You may have heard a lot in the press lately about financial advisers and whether they act as a fiduciary. So, what does it mean? Basically, it means your adviser is required to act in your best interest, and not their own. That’s it! Seems simple, right?
Not so. For starters, not all advisors are fiduciaries nor are they required to be a fiduciary. There are financial professionals who are only required to act under a suitability standard. This means, the adviser need only have adequate reason to believe a recommendation is suitable for their client. In this situation, it is possible a conflict of interest may exist. That is, when deciding between investment options, if one choice pays the adviser a better commission, the adviser may select that option believing it suitable for their client. It doesn’t mean that the adviser (or the investment) is necessarily bad, it just means a conflict exists. In dollars and cents, it means you as the client may end up paying more for your advice and investment.
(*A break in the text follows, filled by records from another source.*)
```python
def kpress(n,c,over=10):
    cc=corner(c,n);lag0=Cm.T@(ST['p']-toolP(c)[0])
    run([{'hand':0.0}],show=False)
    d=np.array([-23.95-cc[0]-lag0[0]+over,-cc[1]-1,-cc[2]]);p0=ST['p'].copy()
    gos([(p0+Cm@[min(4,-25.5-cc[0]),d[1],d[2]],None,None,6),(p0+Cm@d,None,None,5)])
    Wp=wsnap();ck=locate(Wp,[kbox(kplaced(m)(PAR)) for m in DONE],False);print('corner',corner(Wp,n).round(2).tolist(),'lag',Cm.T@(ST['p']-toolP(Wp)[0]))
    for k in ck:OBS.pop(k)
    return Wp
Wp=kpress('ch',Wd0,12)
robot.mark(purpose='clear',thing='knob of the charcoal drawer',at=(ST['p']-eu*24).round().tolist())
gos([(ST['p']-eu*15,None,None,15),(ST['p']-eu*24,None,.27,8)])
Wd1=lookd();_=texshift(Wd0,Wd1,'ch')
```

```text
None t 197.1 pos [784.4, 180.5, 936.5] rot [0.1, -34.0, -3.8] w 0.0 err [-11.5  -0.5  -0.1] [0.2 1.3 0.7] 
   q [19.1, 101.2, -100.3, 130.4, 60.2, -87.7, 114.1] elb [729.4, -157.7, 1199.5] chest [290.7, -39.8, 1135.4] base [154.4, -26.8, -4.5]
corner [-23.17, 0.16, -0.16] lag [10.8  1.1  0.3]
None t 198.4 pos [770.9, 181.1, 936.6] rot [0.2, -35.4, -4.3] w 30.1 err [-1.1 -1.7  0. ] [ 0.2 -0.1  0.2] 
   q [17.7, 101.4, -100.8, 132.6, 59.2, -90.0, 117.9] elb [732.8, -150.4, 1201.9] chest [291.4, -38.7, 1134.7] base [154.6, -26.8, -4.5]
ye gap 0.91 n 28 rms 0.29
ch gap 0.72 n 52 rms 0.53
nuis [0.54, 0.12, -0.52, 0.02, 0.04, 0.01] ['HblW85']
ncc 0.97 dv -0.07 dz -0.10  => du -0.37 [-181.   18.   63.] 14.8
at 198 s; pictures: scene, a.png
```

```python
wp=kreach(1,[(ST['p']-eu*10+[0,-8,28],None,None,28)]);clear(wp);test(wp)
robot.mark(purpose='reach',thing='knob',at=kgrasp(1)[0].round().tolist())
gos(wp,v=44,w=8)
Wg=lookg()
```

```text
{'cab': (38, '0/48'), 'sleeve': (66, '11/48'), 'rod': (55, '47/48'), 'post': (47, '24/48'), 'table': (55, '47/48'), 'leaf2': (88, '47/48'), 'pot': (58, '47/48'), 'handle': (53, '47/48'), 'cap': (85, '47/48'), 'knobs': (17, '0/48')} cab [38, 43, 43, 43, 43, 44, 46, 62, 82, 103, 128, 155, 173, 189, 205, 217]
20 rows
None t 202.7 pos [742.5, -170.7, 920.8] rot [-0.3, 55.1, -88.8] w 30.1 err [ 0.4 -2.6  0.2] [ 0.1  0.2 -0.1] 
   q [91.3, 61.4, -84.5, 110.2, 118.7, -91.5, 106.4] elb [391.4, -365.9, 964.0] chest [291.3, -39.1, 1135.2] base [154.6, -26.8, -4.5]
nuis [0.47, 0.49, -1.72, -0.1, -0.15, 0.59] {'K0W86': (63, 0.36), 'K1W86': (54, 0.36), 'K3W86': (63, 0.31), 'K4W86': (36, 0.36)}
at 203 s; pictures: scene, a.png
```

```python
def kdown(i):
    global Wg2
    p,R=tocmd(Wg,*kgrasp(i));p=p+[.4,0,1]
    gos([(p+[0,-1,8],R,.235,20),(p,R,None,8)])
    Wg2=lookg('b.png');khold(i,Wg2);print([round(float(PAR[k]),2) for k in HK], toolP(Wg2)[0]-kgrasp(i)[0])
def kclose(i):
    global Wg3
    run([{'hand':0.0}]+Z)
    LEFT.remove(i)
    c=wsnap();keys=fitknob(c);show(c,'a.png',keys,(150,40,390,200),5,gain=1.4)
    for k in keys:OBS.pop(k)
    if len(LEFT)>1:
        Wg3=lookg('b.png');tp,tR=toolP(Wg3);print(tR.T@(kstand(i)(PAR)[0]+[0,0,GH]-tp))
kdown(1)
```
Under a fiduciary standard, an adviser uses a well thought out and prudent process. Conflicts of interest must be disclosed. They will also discuss their choices with you in detail to be certain you understand the recommendation, the rationale behind it, and provide you ample opportunity to ask questions. This way there is no misunderstanding about the choices being made or the logic behind those choices. A fiduciary adviser looks beyond short-term commission and puts the client’s best interest first. Keep in mind that the Securities and Exchange Commission also regulates registered investment advisers that claim to be fiduciaries.
When seeking financial advice, do your homework and know that there are two types of advisers out there. Be direct and ask your adviser if he or she is a fiduciary. The answer should be a simple yes or no. If you do pick an adviser that is not a fiduciary, just understand upfront what the costs and conflicts may be. Again, it’s not a ‘bad guy’ vs. ‘good guy’ but knowing who and what you are paying for in advance. This will help avoid conflict, maybe save some money, and reduce stress from the beginning.